だとすれば、熱心に聞こうとすることで、相手がよけい苦しくなってしまう可能性もあります。

「よかれと思って」ということばがありますが、そんな考えに基づく気づかいが、逆に相手をこらせたり困らせたりすることも考えられるのです。そんな空回りが起きてしまうことの原因の一つが、「待てない」こと。

相手の気持ちが落ち着くのを待てず、自分の尺度で「いい」と思われることを推測して先回りをしてしまうわけですが、それが必ずしも相手の望むものとは限らないのです。

そういう意味では、気がきく人は「待てる人」であると言えます。 焦らず急かさず、相手が言葉にしてくれることや、相手から手を伸ばしてくれることを待つ。そのときが来たら即座にその手を取れるよう、意識だけを向けている状態です。(101ページより)

"そっとしておく"とは放っておくという意味ではなく、"そっと見つめている"ということ。「私がなんとかしてあげよう」ではなく「私になにができるだろう」と考えることを習慣化するべきで、それもまた重要な気づかいであるという考え方です。

「自分は重要な存在」と相手に思わせる

「いまは声をかけてほしくないんだろうな」というように人の気持ちがわかることは、とても大切。『慕われる人の習慣』(レス・ギブリン 著、弓場 隆 訳、ダイヤモンド社)の著者も、「人に慕われる技術」のひとつとして「人の気持ちがわかるようになる」ことを挙げています。

  • 『慕われる人の習慣』(レス・ギブリン 著、弓場 隆 訳、ダイヤモンド社)

慕われるために気づかいをするわけではありませんが、気づかいができれば、必然的に慕われるようになるといえるのかもしれません。

著者は、人には「自分は重要な存在であり、大切に扱われていると感じたい」という欲求があるのだと述べています。その欲求が、日常的な場面で人々を駆り立てる原動力になるのだと。

重要感を持たせると、人は喜んで動いてくれる。
重要感とは、自分が重要な存在だと感じることだ。
相手を立てると、相手はあなたを好きになる。
(47ページより)

逆に「私が、私が……」と自分のことばかりを主張してしまうと、相手は引いてしまうことに。こちらが過度に自己主張すると相手は重要感を持てなくなるため、相手はこちらを避けようとするわけです。
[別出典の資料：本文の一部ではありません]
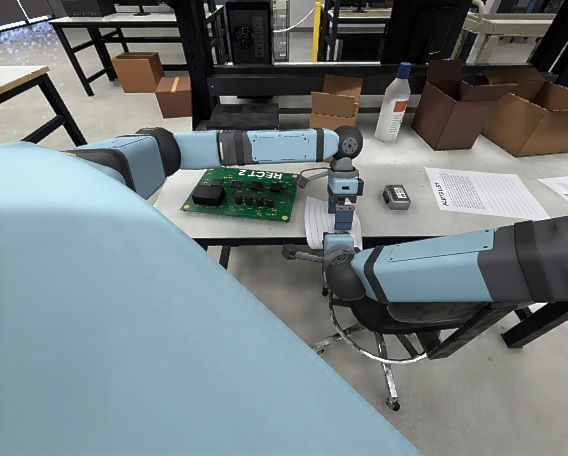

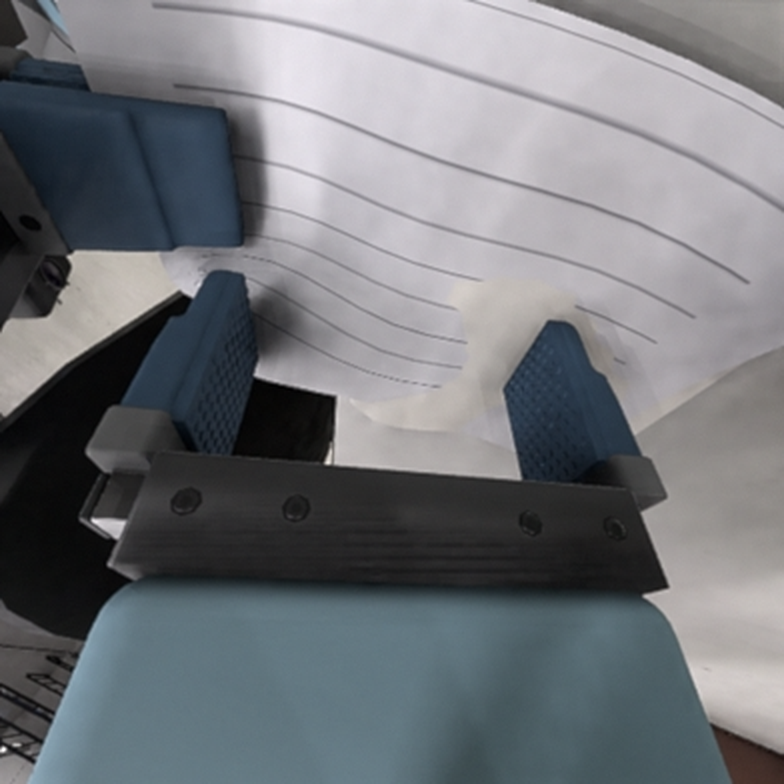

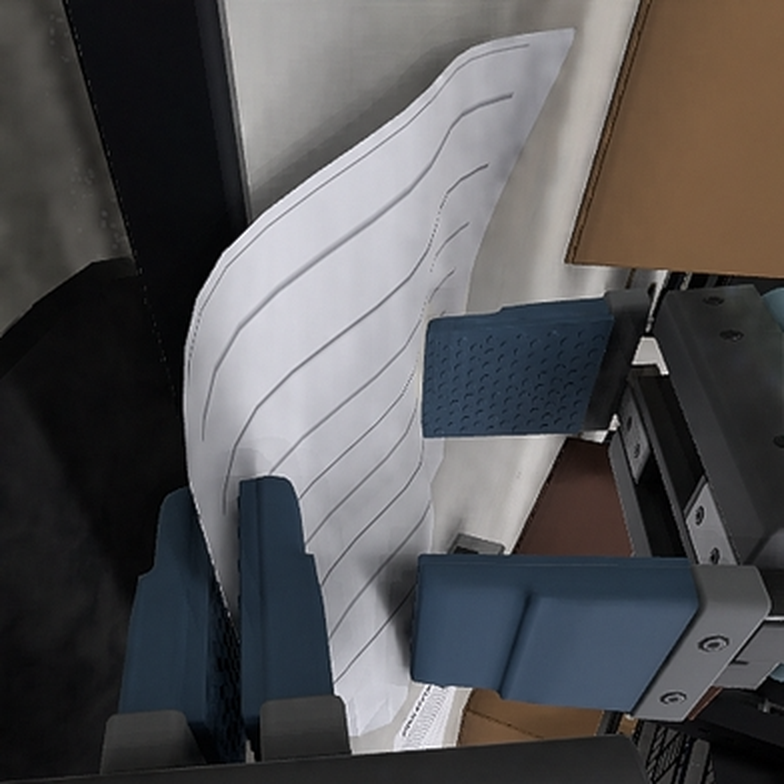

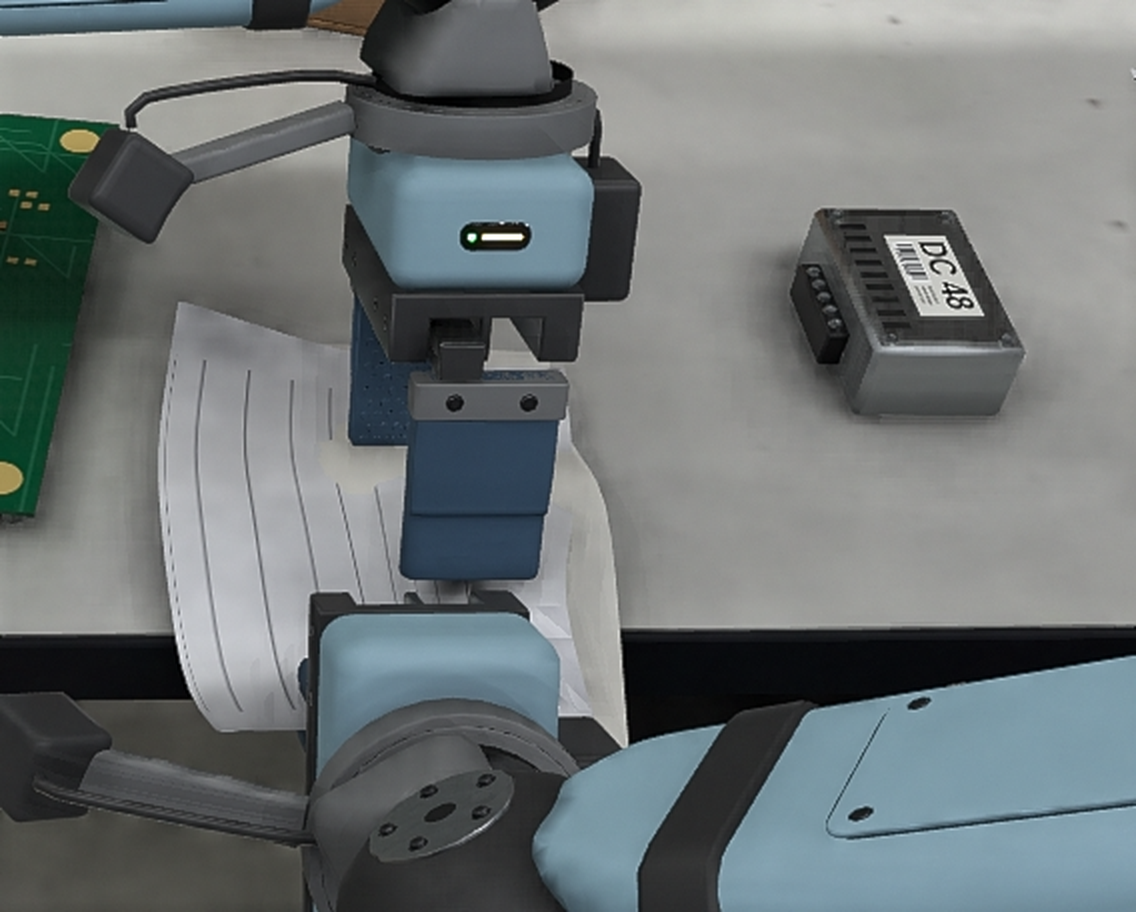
しかし、相手に重要感を持たせると、相手の自尊心を高めることができる。誰にとっても、自尊心はきわめて大きな意味を持っている。
その理由は、すべての人が「自分は重要な存在だ」と感じたがっていて、誰かに大切に扱われると、自尊心を高めることができるからだ。(48ページより)

人々が自分の気分をよくさせてくれる相手に好意を抱くのは、まったく不思議なことではないでしょう。実際のところ、相手の自尊心を高めることが、人間的魅力のカギなのだと著者はいいます。

これもまた、自然な気づかいを身につけるうえで心にとどめておきたいことだといえるのではないでしょうか?